It tends to make beer that is fairly dark, and sweet in this case pretty much Amber coloured.
You haven't supplied much in the way of information, like batch size, method, equipment... If we make a couple of assumptions like you are doing an all in no sparge BIAB to make a 23L batch.
I would be doing a cooler mash than usual, say 62-63oC and probably for 90 minutes rather than the 60 most people do (attempt to get more fermentable wort).
After you separate the grain from the sweet wort, and bring the wort to a boil (let it boil until it stops foaming and settles down) if you added your 100g of Hallertau (given that the AA% is around 4%) and boiled for an hour your bitterness would be around 35 IBU probably not too far off what you want for a very full bodied Lager.

I hope you meant you were adding hops to the boil, not the mash. Very different outcomes if you did.

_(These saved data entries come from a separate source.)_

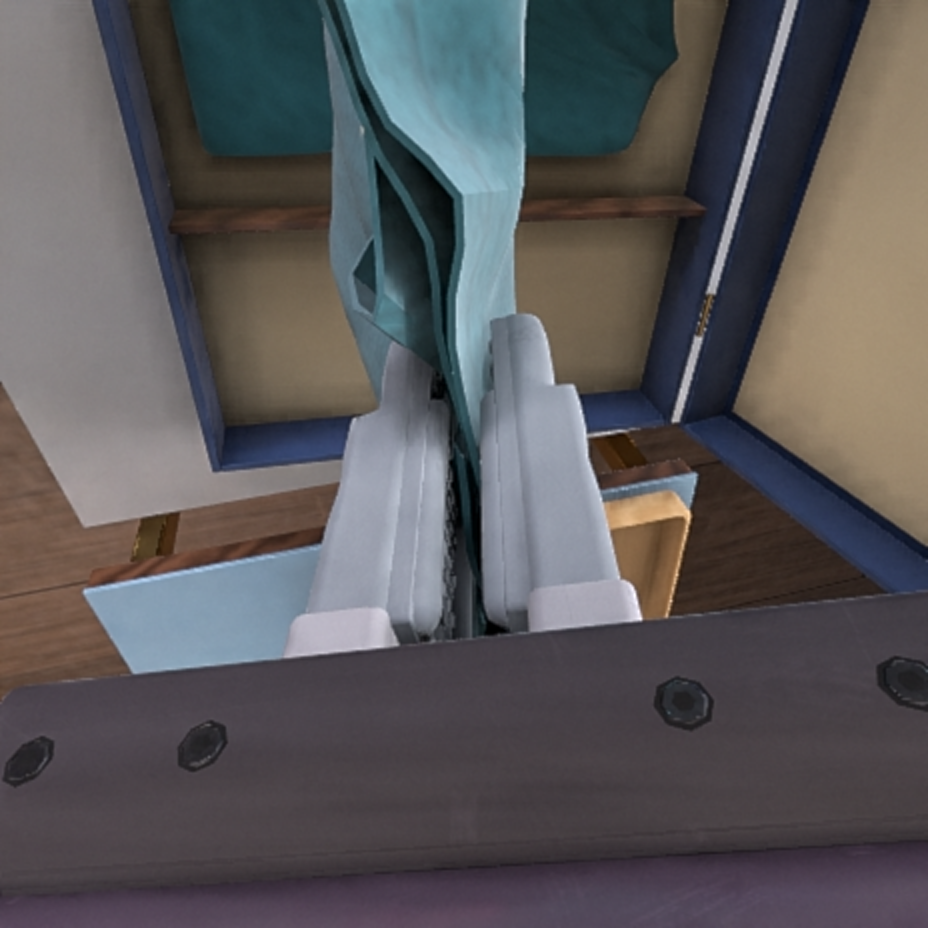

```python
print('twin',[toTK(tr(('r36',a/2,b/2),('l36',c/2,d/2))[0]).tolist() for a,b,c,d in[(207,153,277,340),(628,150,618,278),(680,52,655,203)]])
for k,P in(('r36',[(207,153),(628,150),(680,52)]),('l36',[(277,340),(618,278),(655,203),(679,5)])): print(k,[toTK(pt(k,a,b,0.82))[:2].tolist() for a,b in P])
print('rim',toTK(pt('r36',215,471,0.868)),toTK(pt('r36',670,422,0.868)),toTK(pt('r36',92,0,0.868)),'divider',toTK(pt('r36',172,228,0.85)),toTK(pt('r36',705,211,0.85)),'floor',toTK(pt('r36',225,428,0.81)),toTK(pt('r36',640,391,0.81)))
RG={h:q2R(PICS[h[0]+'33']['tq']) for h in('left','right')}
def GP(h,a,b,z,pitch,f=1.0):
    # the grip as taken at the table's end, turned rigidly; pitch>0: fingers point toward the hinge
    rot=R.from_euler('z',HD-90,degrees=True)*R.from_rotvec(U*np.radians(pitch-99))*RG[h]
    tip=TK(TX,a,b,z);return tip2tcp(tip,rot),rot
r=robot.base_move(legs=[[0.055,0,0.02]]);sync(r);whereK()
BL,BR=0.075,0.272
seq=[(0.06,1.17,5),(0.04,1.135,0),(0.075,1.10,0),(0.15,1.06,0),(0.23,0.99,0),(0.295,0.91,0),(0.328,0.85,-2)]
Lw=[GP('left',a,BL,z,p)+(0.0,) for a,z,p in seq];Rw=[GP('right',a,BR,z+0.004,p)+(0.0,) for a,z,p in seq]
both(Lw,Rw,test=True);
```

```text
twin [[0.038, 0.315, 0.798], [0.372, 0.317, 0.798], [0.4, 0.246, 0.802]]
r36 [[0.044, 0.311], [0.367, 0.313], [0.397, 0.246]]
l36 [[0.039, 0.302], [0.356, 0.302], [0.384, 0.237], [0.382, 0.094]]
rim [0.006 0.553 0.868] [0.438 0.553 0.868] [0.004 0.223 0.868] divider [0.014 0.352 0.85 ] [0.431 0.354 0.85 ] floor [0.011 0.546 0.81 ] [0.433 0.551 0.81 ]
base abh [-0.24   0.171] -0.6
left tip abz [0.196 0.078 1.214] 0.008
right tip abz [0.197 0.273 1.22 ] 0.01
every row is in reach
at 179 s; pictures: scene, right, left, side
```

Be a good idea to run through a bit more on what you have in mind, Info is king!
Mark
 
Sorry yes BIAB 23ltr and no sparge my terminology is not up there yet, i will be cubing it then fermenting once my current brew is ready for bottling.
 
I would do as MHB suggests re mashing, however I disagree re chucking in the whole 100gm. 35-40 IBU is way too much for a Munich Dunkel and I've found even high 20's puts the beer out of 'balance' for the 'style'. Depending on the alpha acid content of your Hallertau, somewhere between 50gm and 75gm at the start of a 60 min boil. If you are after something more authentic to the 'style' that is. Malt forward, very restrained hop bitterness with almost no hop flavour/aroma. 100% Munich dark or Munich II is fine for the 'style' and will do you well at the lower mashing temp. The only thing to not do with dark munich is decoction unless you know what you are doing, but I don't think that was on your mind, so I will keep quiet about that unless asked.
 
Your probably right, I suspect the beer will wind up a bit darker and sweeter than a typical Munich Dunkel, the style guide says 18-28 IBU, but I think an all Munich2 beer is going to need a bit more bitterness. The 35IBU I calculated was pretty much top end for what you would get in a 90 minute boil, I suspect he wont do quite that well, so we probably aren't too far apart.

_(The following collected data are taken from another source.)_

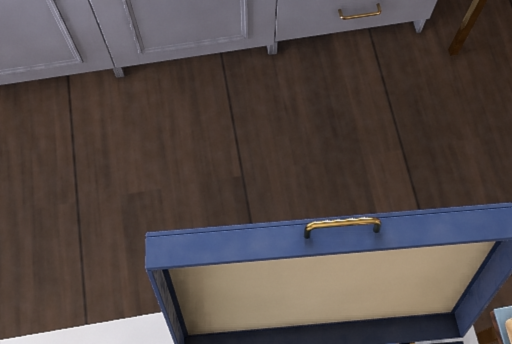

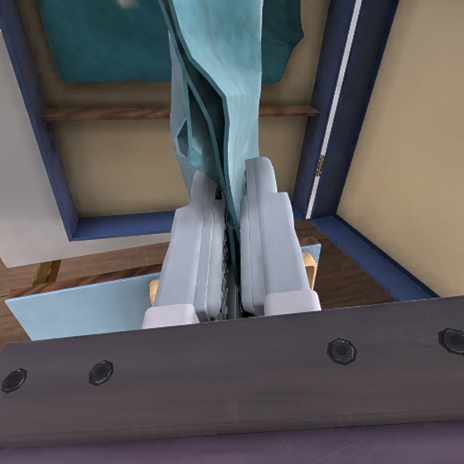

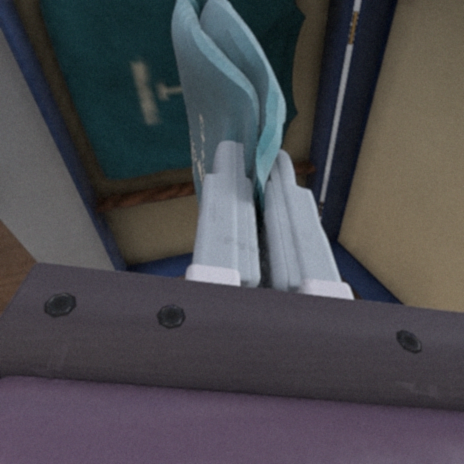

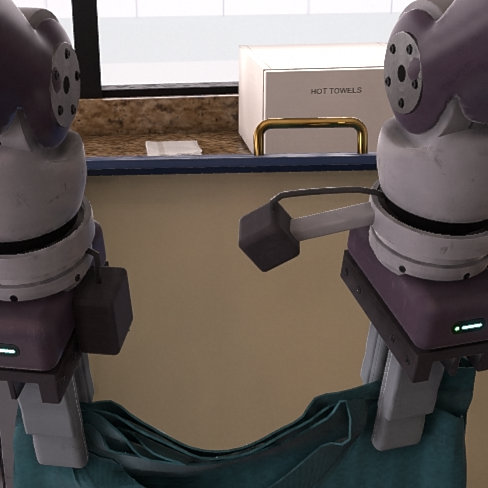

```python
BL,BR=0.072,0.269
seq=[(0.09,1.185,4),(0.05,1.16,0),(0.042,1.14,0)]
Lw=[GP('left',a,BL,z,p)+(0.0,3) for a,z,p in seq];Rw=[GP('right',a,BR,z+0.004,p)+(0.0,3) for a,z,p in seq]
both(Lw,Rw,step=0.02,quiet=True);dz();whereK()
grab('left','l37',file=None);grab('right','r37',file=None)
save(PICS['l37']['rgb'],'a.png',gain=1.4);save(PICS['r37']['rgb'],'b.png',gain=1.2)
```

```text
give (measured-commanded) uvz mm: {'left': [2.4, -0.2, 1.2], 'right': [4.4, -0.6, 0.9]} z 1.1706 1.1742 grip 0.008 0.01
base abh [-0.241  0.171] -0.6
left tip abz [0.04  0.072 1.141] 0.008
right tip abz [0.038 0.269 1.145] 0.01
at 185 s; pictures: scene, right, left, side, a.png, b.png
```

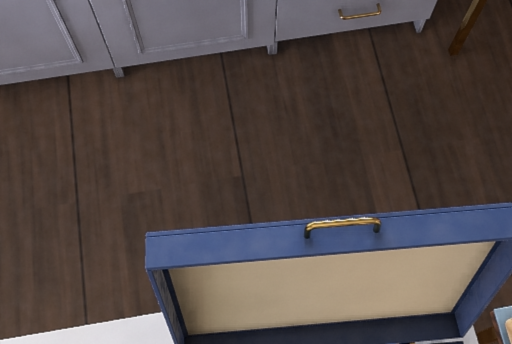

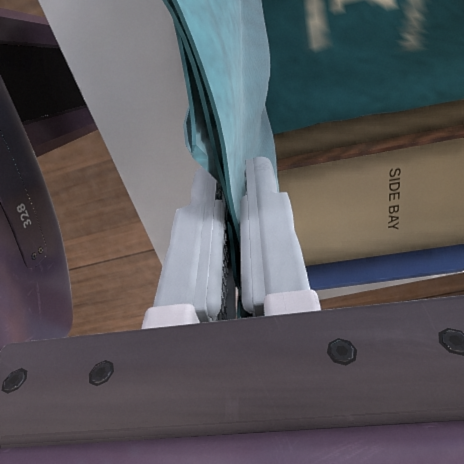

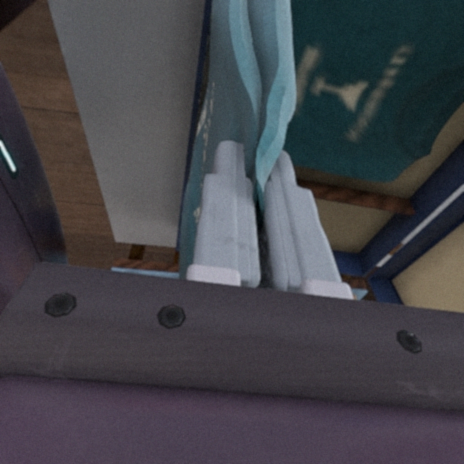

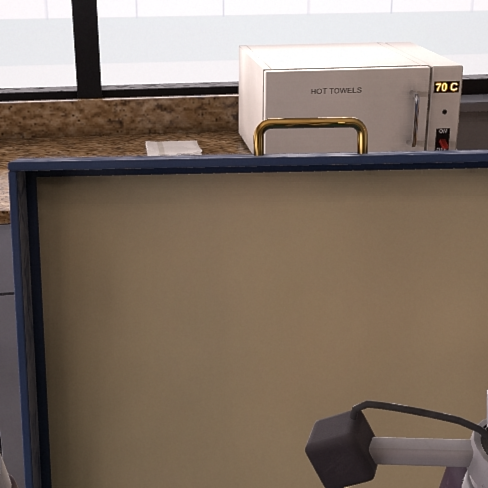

Probably a case of personal taste, be easy enough to wind the bitterness back a bit if you were so inclined.
Mark
 
Thanks for your help/suggestions, i would prefer to keep it on style for my first all grain brew so i have a base to go by.
Was going to kick this off yesterday but i found my fermenter broken so will be using a 25ltr cube for now.
 
You'll be on style with what you have. Here's a link to well respected member of the homebrewing community with a very similar recipe to what you propose. It may give you some insight/cofindence.
 
Put this down yesterday arvo and all went mostly to plan, first time using my electrified brew pot and i was quite happy with how it performed. I cut down an old car sun shade and taped it reflective side in to help keep the mash temp and it worked better than expected, also surprised how much sediment the bag keeps out of the wort.
I transferred from pot to cube and left cool overnight and this morning transferred to the fermenting cube which i didnt really need to do since there was little sediment, pre yeast pitch the OG is 1.050 which from my calculations is on target for my ingredients.
Currently in the brew fridge set at @12c.
I did the 90min mash as suggested and used 50g of hops, flavour is good so will see what its like pre bottling time.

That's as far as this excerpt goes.